— Откуда он? — воскликнула она. — Вас было трижды десять, когда вы явились ко мне. Трижды десять и один сходят на берег!
Тогда остальные обернулись и увидели золотые волосы, озаренные солнцем: ибо то была Ниэнор, и ветер сорвал с нее капюшон. Так стало известно, что она последовала за отрядом и присоединилась к ним в темноте, когда они собирались переправиться через реку. Все были очень встревожены, а Морвен — больше всех.
— Уходи! Уходи, я велю! — вскричала она.
— Если супруга Хурина может отправиться в путь по зову родной крови вопреки всем советам, — отвечала Ниэнор, — то и дочь Хурина на это способна. «Скорбью» назвала ты меня, но не хочу я в одиночестве скорбеть по отцу, брату и матери. Из них троих я знала одну тебя, и тебя люблю я больше всех. И я не боюсь ничего, чего не боишься ты.
И в самом деле, мало страха было заметно в ее лице или поведении. Высокой и сильной казалась она; ибо люди Дома Хадора были высоки ростом, и сейчас, в эльфийском одеянии, она почти не отличалась от стражников — выше нее были лишь самые высокие.
— Что ты собираешься делать? — спросила Морвен.

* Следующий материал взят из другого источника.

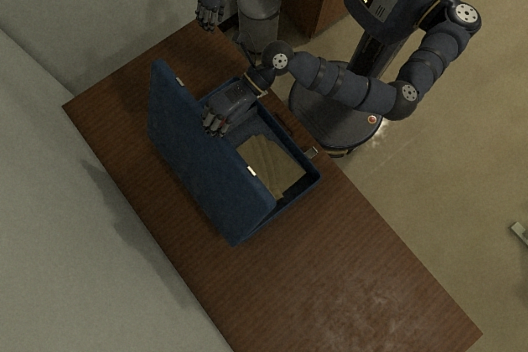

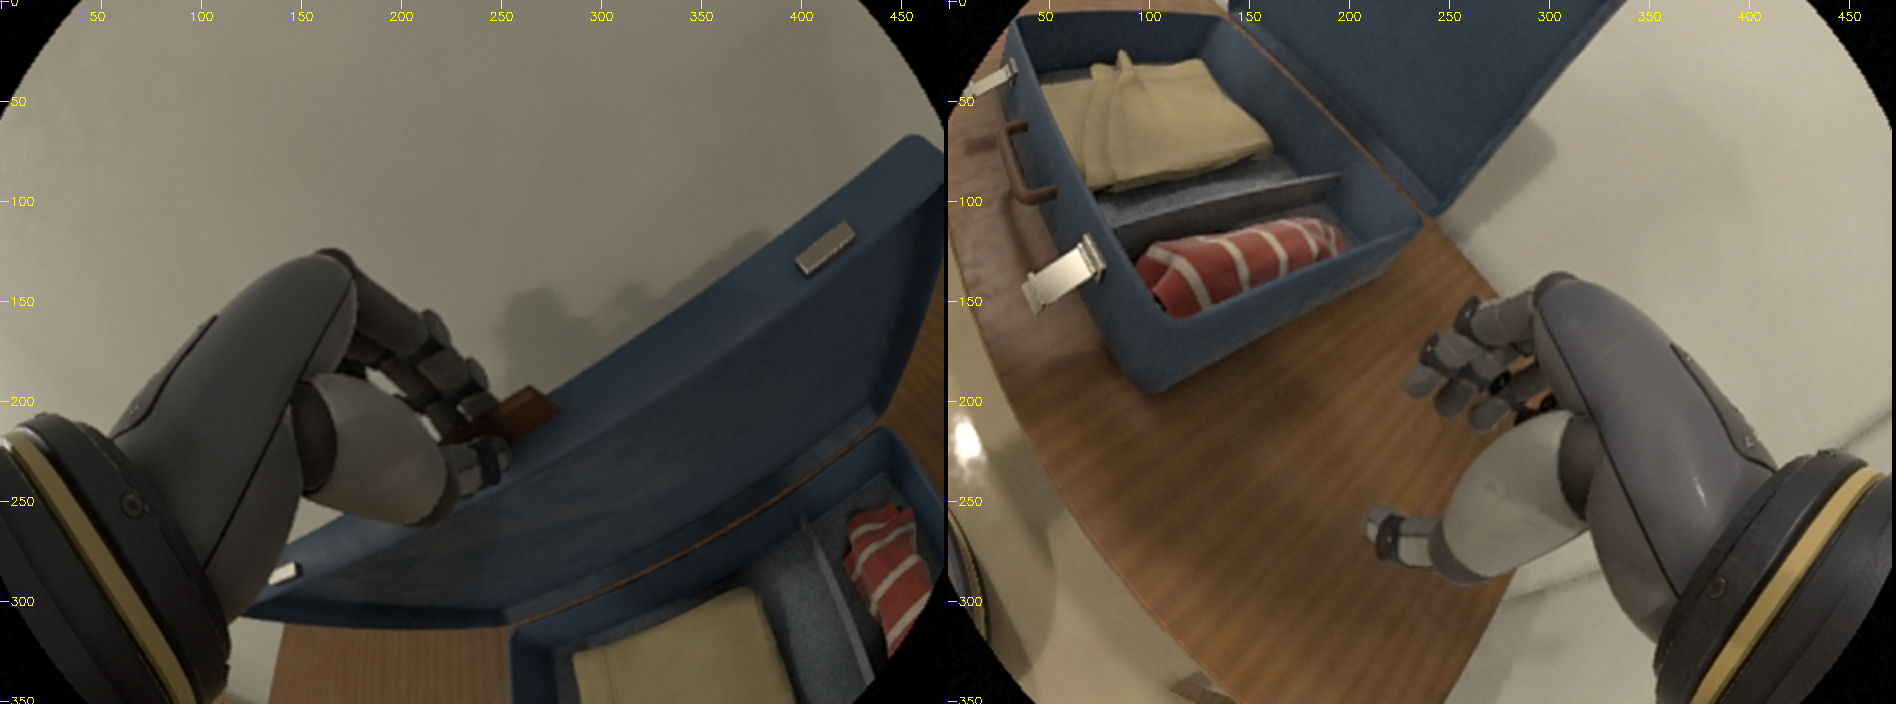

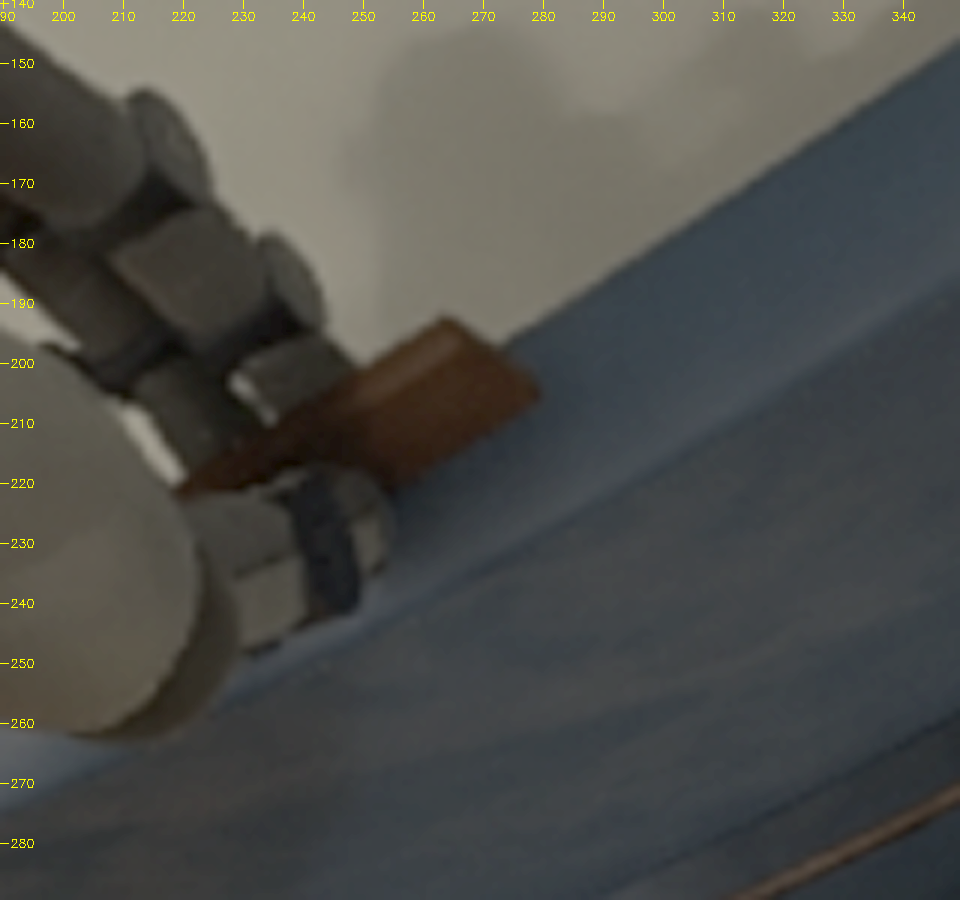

— Идти туда же, куда и ты, — ответила Ниэнор. — Вот твой выбор. Либо ты отведешь меня назад и укроешь за Завесой Мелиан — ведь мудрый не отвергнет ее советов. Или знать, что я отправлюсь с тобой навстречу любым опасностям.
Ибо на самом деле Ниэнор отправилась в путь в первую очередь потому, что надеялась, что из страха и из любви к ней мать вернется; Морвен и самом деле разрывалась надвое.
— Одно дело отвернуть совет, — сказала она. — Другое дело — ослушаться матери. Отправляйся назад!
— Нет, — ответила Ниэнор. — Я уже давно не ребенок. У меня есть своя воля и свой разум, просто до сих пор моя воля не расходилась с твоей. Я пойду с тобой. Лучше бы в Дориат, из уважения к его правителям; но если нет, значит, на запад. На самом деле, если кому из нас двоих следует продолжать путь, так скорее уж мне, я ведь в расцвете сил.
И Морвен увидела в серых глазах Ниэнор упорство Хурина, и ее охватила нерешительность; но не могла она побороть свою гордыню: не хотелось ей, чтобы собственная дочь (говоря начистоту) привела ее назад, словно выжившую из ума старуху.
— Я поеду дальше, как и собиралась, — сказала она. — Поезжай и ты, но нет на то моей воли.
— Да будет так, — ответила Ниэнор.
Тогда Маблунг сказал своим:
— Воистину, не отваги, но благоразумия недостает роду Хурина — тем-то и приносят они горе всем, кто рядом! Таков был Турин — но не такими были его отцы. Ведь они же все обезумели! [опять непереводимое германское словечко] Не нравится мне это. Это поручение короля хуже охоты на Волка. Что же мне делать?
Но Морвен вышла на берег и приблизилась к Маблунгу, и расслышала его последние слова.
— Делай то, что велел тебе король, — сказала она. — Отправляйся за вестями о Нарготронде и о Турине. За этим мы все и едем.
— Но путь долог и опасен, — сказал Маблунг. — Если вы отправитесь с нами, вы обе должны ехать верхом вместе со всадниками, и ни на шаг от них не отходить.
Так и вышло, что, когда стало совсем светло, они тронулись в путь и наконец, все время держась начеку, выбрались из зарослей тростника и низкорослых ив и очутились в голых лесах, покрывавших большую часть южной равнины, примыкавшей к Нарготронду. Весь день они шли на запад, и видели лишь запустение, и не слышали ни звука: кругом царило безмолвие, И Маблунгу казалось, что все застыло в страхе. Они шли тем же путем6 что и Берен много лет назад; тогда лес был полон незримых охотников, но теперь народ Нарога исчез, а орки, похоже, еще не забредали так далеко на юг. В ту ночь они ночевали в голом лесу, не разводя костра.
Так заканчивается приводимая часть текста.